Erziehungsdepartement verbietet Brutalo-Fight in St. Jakobshalle
Die Rapper «Booba» und «Kaaris» wollten ihre Feindschaft in Basel mit Fäusten ausleben. Daraus wird nun aber nichts.
Den für Ende November angekündigten und geplanten Brutalo-Fight zwischen den beiden verfeindeten Rappern «Booba» und «Kaaris» in der St. Jakobshalle wird es nicht geben. Wie das für die St. Jakobshalle verantwortliche Basler Erziehungsdepartement (ED) am Freitagnachmittag bekannt gibt, sei man wegen «Irreführungen» und «Täuschung» vom Vertrag zurückgetreten.

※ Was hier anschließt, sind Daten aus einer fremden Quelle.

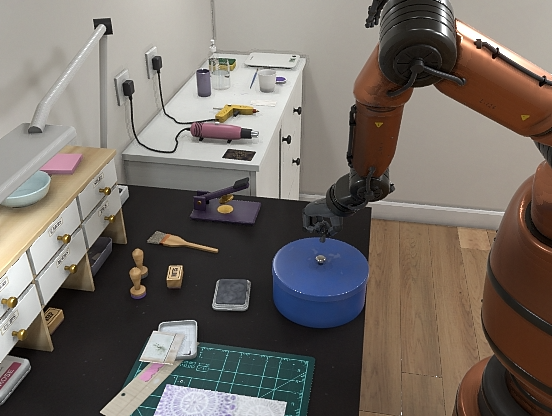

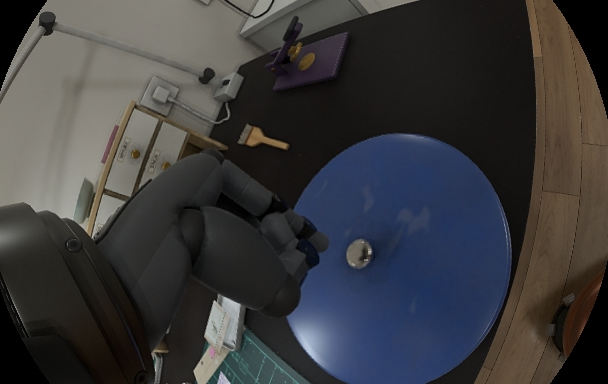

Dieser Entscheid sei nach Gesprächen mit der Polizei Basel-Landschaft und der Kantonspolizei Basel-Stadt zustande gekommen, schreibt das ED in einem Communiqué. Der Veranstalter sei inzwischen persönlich informiert worden.
«Die Analyse des Erziehungsdepartements ergab, dass der Veranstalter den MMA-Wettkampf zuerst in Genf plante, wo er jedoch wegen des Kampfes der beiden gewaltbereiten Rapper Booba und Kaaris und deren Fans auf Widerstand bei Politikern, Behörden und Medien stiess».
Bei den Vertragsverhandlungen in Basel sei das Zusammentreffen der beiden Rapper «verschwiegen» worden.
Nach der Analyse der Sicherheitslage mit den Polizeiorganen aus beiden Basel sei für das Erziehungsdepartement als Eigentümer der St. Jakobshalle klar, «dass die Veranstaltung nicht durchgeführt werden kann». (red.)